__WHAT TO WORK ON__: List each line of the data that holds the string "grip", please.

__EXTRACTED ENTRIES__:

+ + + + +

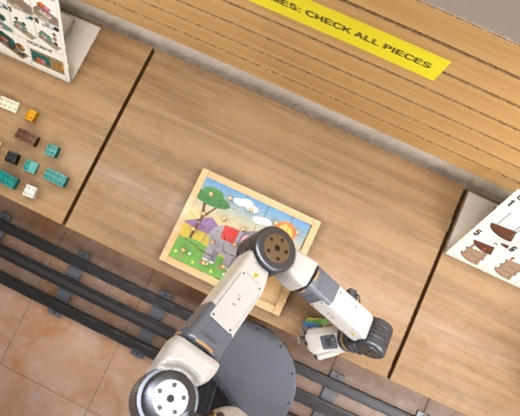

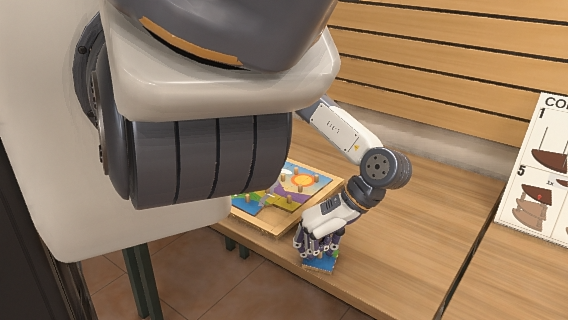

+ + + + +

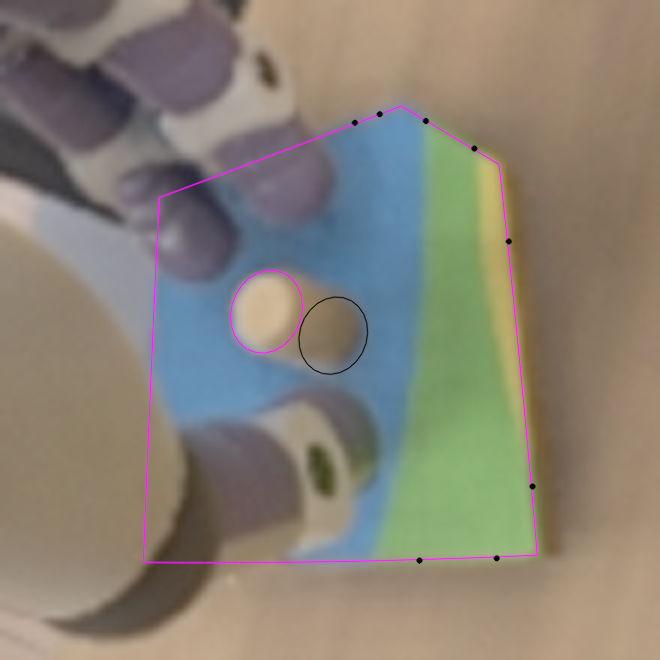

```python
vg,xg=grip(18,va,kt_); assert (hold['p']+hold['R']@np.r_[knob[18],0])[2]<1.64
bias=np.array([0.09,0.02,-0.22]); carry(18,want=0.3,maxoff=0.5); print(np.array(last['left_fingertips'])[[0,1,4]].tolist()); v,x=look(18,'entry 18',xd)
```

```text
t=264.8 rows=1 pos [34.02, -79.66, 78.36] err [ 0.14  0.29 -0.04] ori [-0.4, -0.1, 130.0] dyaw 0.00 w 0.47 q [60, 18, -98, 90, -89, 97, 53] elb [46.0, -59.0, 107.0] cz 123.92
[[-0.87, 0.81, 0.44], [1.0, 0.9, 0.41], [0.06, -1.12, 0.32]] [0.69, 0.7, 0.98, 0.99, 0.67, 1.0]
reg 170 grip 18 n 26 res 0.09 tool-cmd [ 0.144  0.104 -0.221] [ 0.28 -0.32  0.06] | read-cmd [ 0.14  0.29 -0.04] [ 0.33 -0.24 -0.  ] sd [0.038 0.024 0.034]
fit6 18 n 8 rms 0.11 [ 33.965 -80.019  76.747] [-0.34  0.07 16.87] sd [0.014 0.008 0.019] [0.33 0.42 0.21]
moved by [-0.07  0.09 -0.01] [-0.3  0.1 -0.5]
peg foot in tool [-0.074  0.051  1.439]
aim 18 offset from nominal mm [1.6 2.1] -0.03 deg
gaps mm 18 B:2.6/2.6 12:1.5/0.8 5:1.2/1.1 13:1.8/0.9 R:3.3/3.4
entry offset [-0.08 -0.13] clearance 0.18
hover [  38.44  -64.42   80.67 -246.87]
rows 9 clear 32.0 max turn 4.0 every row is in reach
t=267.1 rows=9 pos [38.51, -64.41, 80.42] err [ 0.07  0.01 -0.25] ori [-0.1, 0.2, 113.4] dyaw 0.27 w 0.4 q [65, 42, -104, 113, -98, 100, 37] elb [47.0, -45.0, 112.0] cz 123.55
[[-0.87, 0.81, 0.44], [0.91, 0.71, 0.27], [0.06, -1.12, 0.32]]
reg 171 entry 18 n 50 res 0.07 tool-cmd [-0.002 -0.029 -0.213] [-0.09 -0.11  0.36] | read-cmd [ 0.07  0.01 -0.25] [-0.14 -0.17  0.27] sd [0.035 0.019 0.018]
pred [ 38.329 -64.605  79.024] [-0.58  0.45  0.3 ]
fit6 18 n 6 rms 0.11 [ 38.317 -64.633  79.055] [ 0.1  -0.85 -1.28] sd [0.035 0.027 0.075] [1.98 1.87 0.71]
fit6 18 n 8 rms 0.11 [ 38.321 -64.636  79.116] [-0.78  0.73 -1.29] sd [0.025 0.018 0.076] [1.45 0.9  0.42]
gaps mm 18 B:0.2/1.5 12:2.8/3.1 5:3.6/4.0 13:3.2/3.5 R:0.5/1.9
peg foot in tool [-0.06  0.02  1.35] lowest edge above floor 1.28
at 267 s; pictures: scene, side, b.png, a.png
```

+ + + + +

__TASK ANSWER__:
vg,xg=grip(18,va,kt_); assert (hold['p']+hold['R']@np.r_[knob[18],0])[2]<1.64
reg 170 grip 18 n 26 res 0.09 tool-cmd [ 0.144  0.104 -0.221] [ 0.28 -0.32  0.06] | read-cmd [ 0.14  0.29 -0.04] [ 0.33 -0.24 -0.  ] sd [0.038 0.024 0.034]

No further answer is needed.